I am not witch ne s’ouvre pas sur sa jeune héroïne, mais sur un bus de touristes en route pour visiter l’un des fameux camps de sorcières qui sera au cœur du film. Les visiteurs descendent, et observent lesdites « sorcières » derrière un grillage. Certaines posent des questions naïves auxquelles répond encore plus naïvement le guide. Il assure que les sorcières pourrait s’envoler si elles n’étaient pas attachées par de long rubans. Mais bien qu’il soit du bon côté de la barrière, il ne semble pas vraiment rassuré de se retrouver proche de ces vielles femmes. A l’inverses, celles-ci grimacent, déforment leur visages… et semblent presque s’amuser.
Une introduction intéressante qui pose les bases d’un étrange voyage. En tant que spectateur occidental, nous sommes comme ces touristes. Quel que soit notre niveau de cinéphilie, le cinéma africain reste pour nous une terre inconnue. Le continent (et la Zambie en particulier) produit peu, et souvent avec les moyens du bord. Aussi nous regardons toujours cela un peu de loin, avec une posture faussement naïve. Évidement que les touristes ne croient pas un mot de ce que leur dit le guide, et même lui ne semble pas convaincu. Tous jouent le jeu du folklore, afin de maintenir un statu quo fragile. Et nous même sommes obligés de feindre la crédulité pour croire à cette histoire.
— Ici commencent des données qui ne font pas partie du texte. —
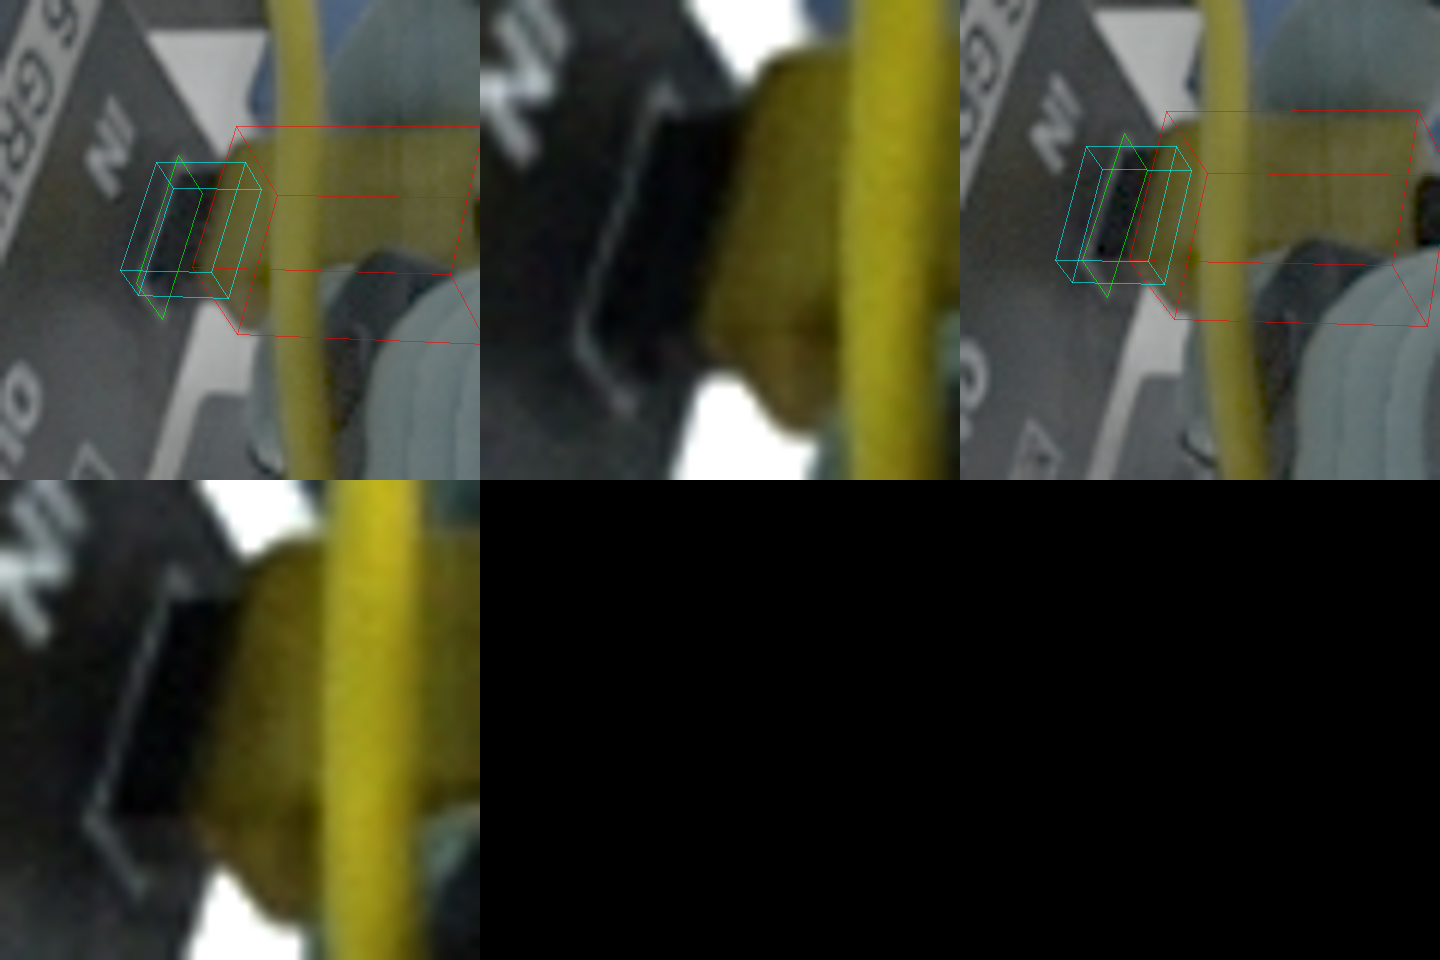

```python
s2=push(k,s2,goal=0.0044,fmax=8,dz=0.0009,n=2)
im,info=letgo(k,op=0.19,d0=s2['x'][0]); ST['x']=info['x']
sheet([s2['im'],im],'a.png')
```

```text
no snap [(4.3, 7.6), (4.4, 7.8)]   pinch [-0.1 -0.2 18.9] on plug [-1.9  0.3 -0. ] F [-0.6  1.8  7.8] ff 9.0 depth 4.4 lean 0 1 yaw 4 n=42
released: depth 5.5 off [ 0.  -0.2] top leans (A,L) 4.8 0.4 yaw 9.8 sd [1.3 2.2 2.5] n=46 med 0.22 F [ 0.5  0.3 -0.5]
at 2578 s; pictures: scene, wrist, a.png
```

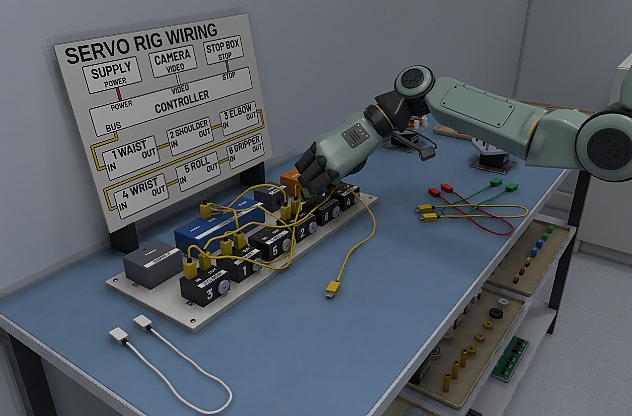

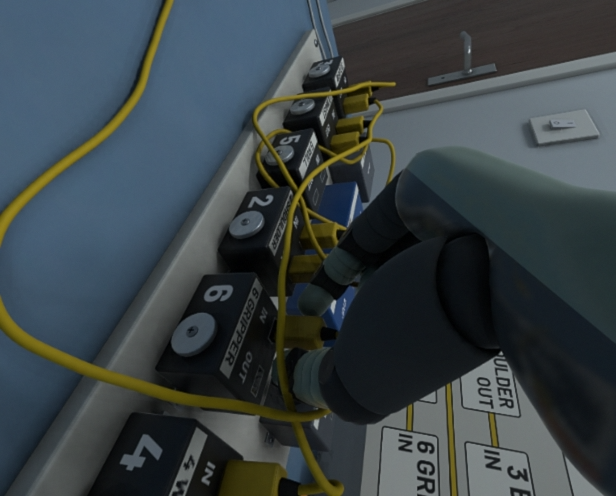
Comme le dit la réalisatrice elle même, « il s’agit surtout d’un film sur l’absurdité des règles, et comment elle sont suivies par la population, même quand elle n’ont aucun sens ». I am not a witch joue donc intelligemment avec cette limite du « peut-être ». Peut-être que ces sorcières ont des pouvoirs surnaturels, mais peut être que non. Peut-être que Mr Banda ne cherche qu’à s’enrichir en profitant de la notoriété de la jeune Shula, mais il est aussi possible qu’il essaie de protéger ces femmes en leur donnant une importance dans les affaires locales (elles sont parfois chargées de désigner les coupables lors de procès de village). Et enfin, il est tout à fait possible que cette menace de métamorphose en chèvre soit du vent, mais aucune ne prend le risque de couper le ruban qui les retient prisonnières. C’est sur un fond de superstition que ces règles sont suivies, mais le doute subsiste.

En revanche, ce dont Rungano Nyongi ne doute pas, c’est que l’existence de ces camps de sorcières (qui sont une réalité) n’est qu’un prétexte pour masquer une misogynie bien ancrée. L’occident avait l’hystérie et les hôpitaux psychiatriques, l’Afrique a ces réserves arides pour parquer les femmes qui dérangent. Une belle mère trop envahissante, une vieillarde dont on ne peut plus s’occuper… et même une orpheline dont on ne sait plus quoi faire peuvent y être envoyées sur une simple accusation. Le «procès» de la jeune Shula au début montre bien cette absurdité, avec cet humour pince-sans-rire si particulier. Les témoignages délirants s’enchaînent, devant une policière désabusée, qui semble revivre éternellement la même situation.
Un discours féministe sous-tend le film, mais ne tombe jamais dans le manifeste simpliste. La domination reste masculine, mais certaines figures féminines s’en accommodent parfaitement. Par exemple cette reine, cohabitant avec le gouvernement en place, qui refuse arbitrairement que la jeune fille aille à l’école, juste pour garder un semblant de pouvoir. Vous avez dit absurde ? Alors peut être vaut mieux vivre en chèvre, qu’en prisonnière.

Rungano Nyoni (dont le prénom signifie « conte de fée » en zambien) signe ici une fable étrange sur la condition des femmes en Afrique noire. La dimension onirique de I am not a witch lui permet de déplacer le discours d’un contexte politique précis (les camps de sorcières) à une situation sociale malheureusement trop répandue. Ces camps sont présents dans plusieurs pays d’Afrique noire, mais aussi dans le monde entier. Les formes changent, les raisons d’accuser aussi, mais le principe reste le même. Nul besoin de connaître la culture zambienne pour le comprendre, et pour voir ce film.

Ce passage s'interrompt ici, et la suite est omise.